Organic production has become a major agricultural, economic, and cultural force, but heavy reliance on tillage hinders the long-term sustainability of such systems, particularly in a dryland environment. This limitation has prompted interest in developing reduced tillage practices that can be used successfully on organic farms. One approach is to develop integrated crop-livestock production systems that seek to replace tillage with targeted grazing to manage weeds and terminate cover crops. The presenters combined experimental plot studies with on-farm research to increase their knowledge on the environmental, management, and economic challenges facing integrated crop-sheep organic systems in Montana.

In this webinar, they will summarize their experience regarding agronomic and economic performance, weed management challenges, and animal husbandry of integrated crop-sheep organic system.

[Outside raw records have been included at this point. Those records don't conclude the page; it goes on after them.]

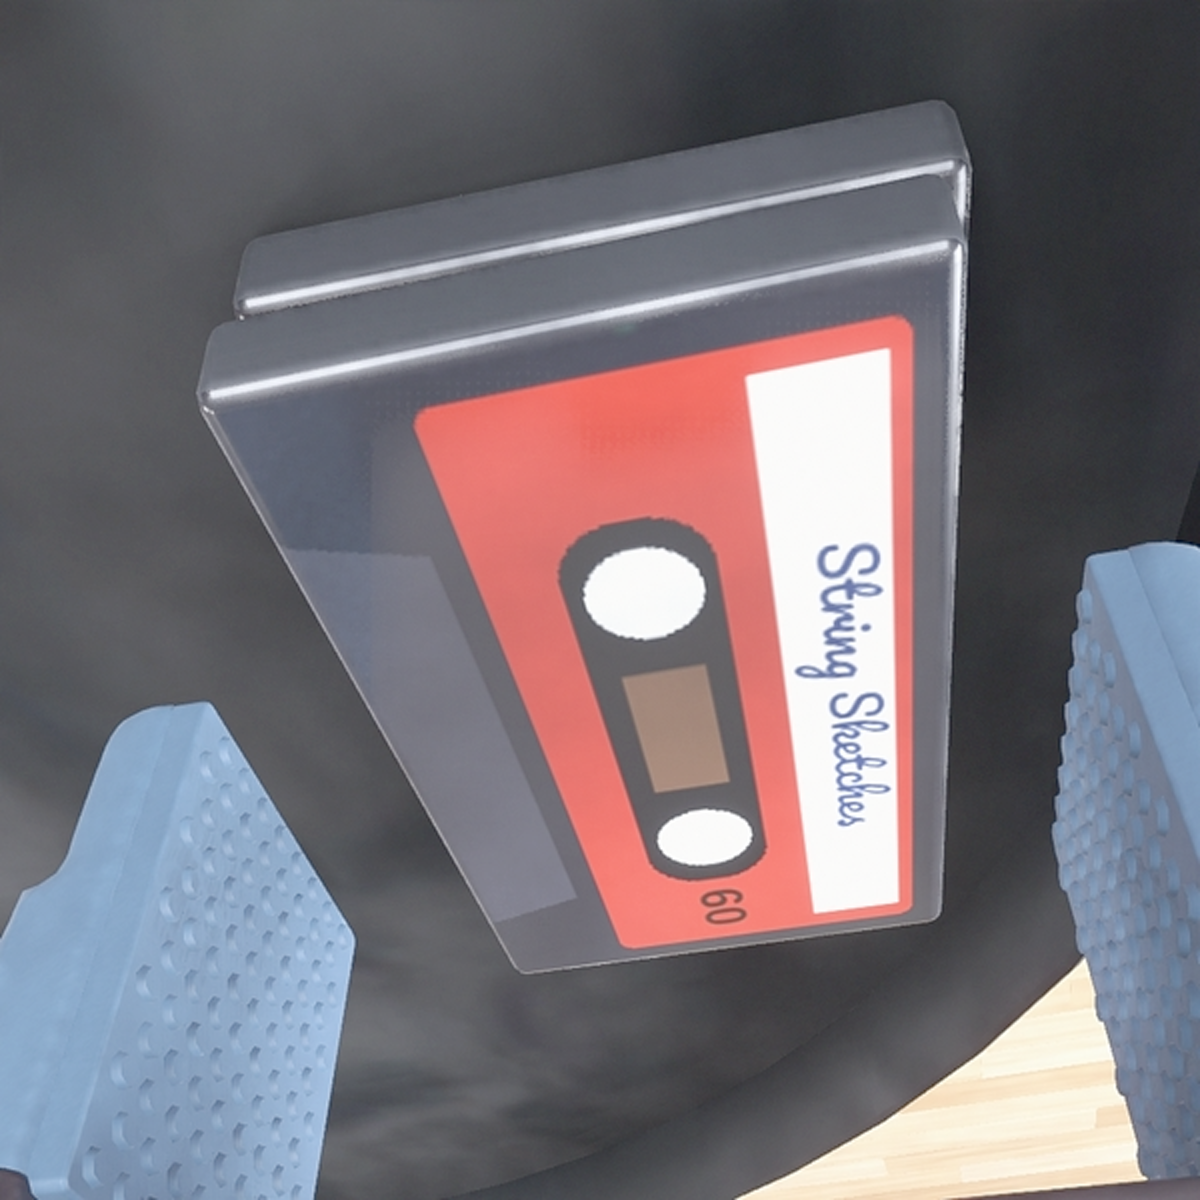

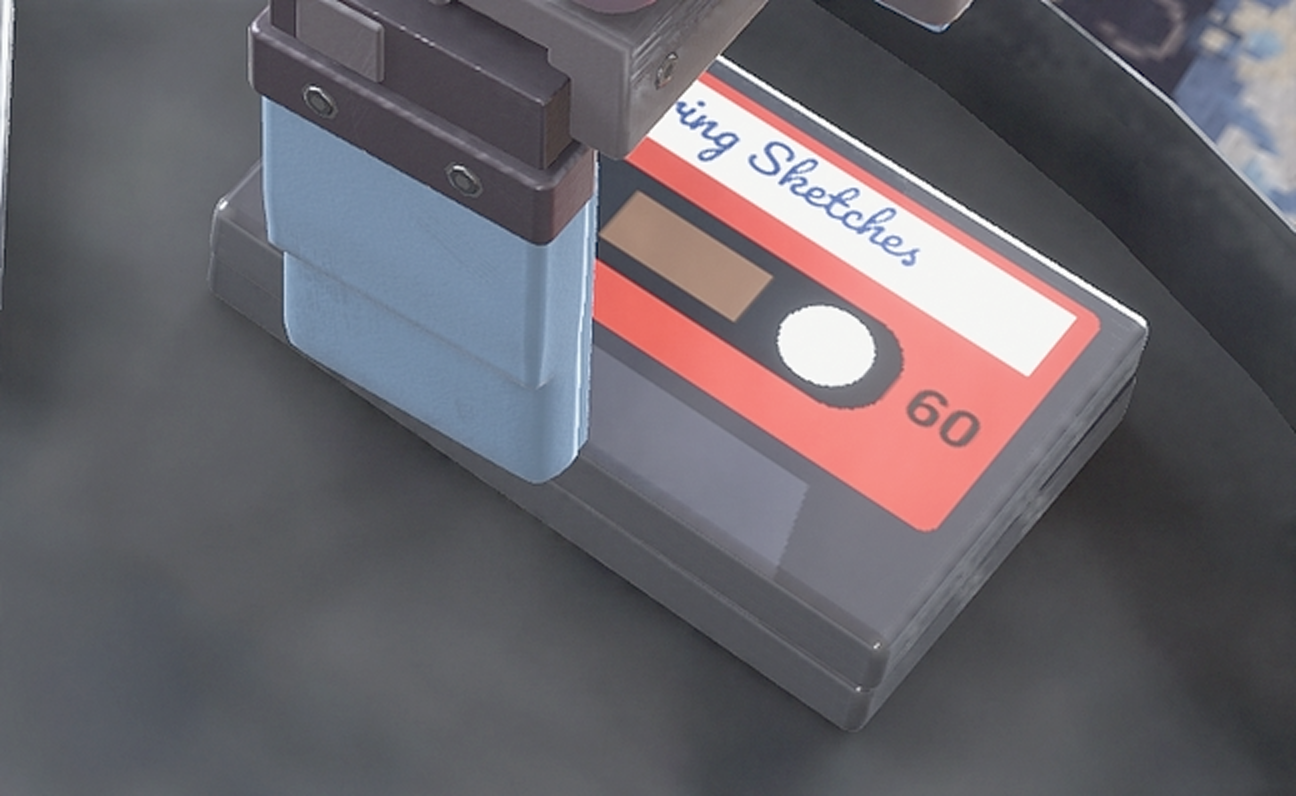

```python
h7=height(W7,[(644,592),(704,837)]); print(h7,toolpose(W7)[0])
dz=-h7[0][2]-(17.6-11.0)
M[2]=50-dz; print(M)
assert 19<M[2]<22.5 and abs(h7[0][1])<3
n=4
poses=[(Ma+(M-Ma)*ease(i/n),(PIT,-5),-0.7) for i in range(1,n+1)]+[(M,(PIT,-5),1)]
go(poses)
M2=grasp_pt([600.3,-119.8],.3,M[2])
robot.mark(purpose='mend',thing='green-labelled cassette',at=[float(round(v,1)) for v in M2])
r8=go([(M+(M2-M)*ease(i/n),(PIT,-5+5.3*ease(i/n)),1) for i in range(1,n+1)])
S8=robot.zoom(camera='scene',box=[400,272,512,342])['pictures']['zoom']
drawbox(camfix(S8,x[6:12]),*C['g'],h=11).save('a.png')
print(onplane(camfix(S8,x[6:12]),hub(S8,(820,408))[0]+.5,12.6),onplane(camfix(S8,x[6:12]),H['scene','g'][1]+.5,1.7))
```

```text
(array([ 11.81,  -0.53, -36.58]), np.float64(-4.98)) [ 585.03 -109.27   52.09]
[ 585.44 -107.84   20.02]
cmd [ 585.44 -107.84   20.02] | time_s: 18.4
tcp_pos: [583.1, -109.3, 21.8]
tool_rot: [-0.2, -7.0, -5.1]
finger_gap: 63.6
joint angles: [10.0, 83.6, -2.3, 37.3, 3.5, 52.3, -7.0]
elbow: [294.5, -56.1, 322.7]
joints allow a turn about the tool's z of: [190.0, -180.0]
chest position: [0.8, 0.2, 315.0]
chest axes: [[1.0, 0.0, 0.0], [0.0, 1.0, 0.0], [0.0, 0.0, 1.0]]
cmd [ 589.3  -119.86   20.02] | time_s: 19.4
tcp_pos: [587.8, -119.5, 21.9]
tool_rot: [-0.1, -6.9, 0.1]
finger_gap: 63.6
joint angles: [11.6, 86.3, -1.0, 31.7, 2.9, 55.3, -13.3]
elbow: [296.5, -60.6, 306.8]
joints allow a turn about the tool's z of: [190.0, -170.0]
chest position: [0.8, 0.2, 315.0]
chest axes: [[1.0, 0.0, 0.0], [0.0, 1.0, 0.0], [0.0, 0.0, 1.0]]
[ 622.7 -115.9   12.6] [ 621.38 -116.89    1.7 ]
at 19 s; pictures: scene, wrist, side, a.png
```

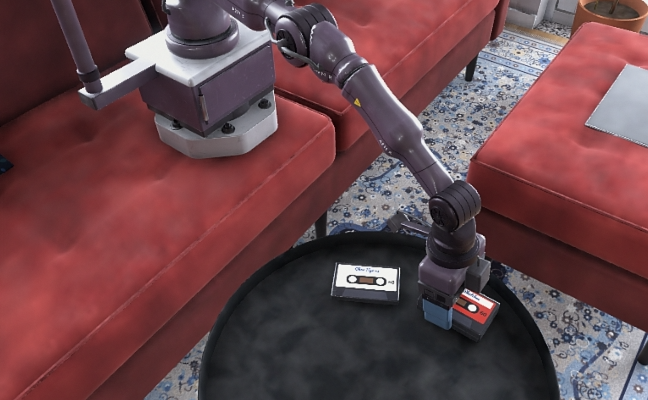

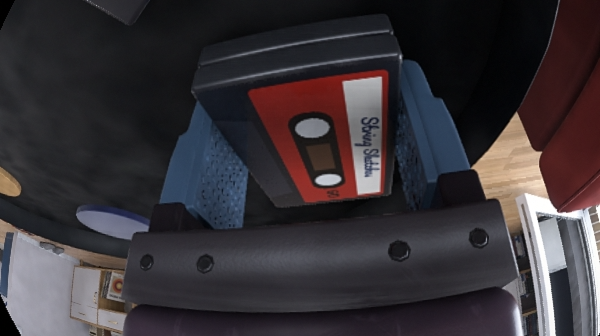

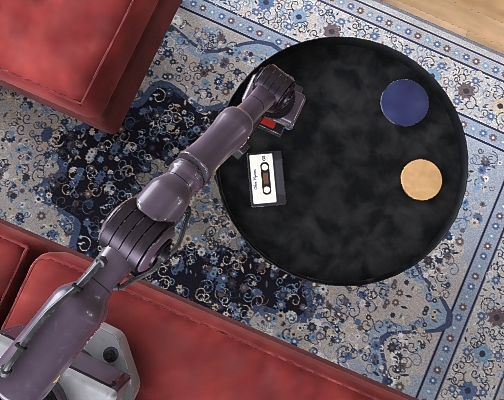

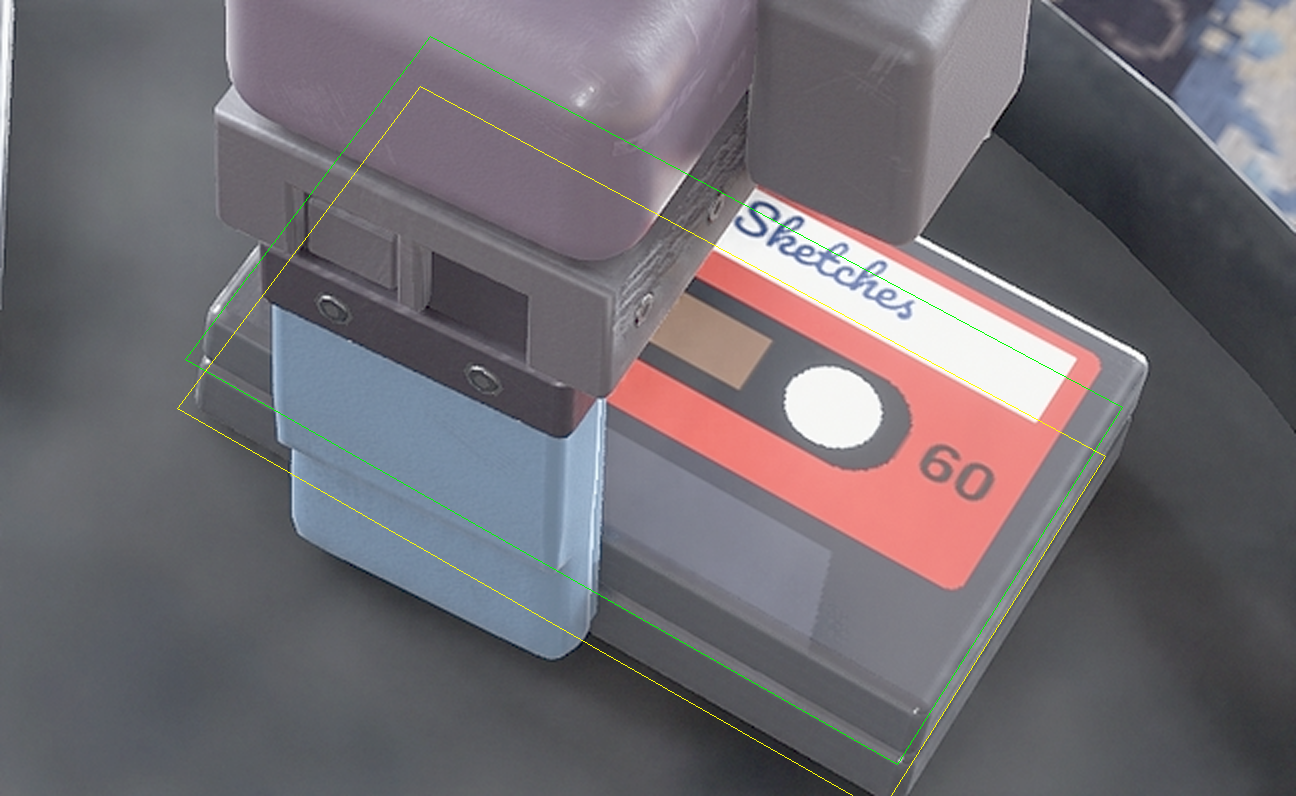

While successful in reducing tillage intensity, perennial weed pressure continues to challenge the ability of organic farmers to adopt these systems. They will discuss alternative approaches to foster a successful adoption of conservation-tillage practices by organic farmers in dryland environments.  

 

This is an eOrganic article and was reviewed for compliance with National Organic Program regulations by members of the eOrganic community. Always check with your organic certification agency before adopting new practices or using new materials. For more information, refer to eOrganic's articles on organic certification.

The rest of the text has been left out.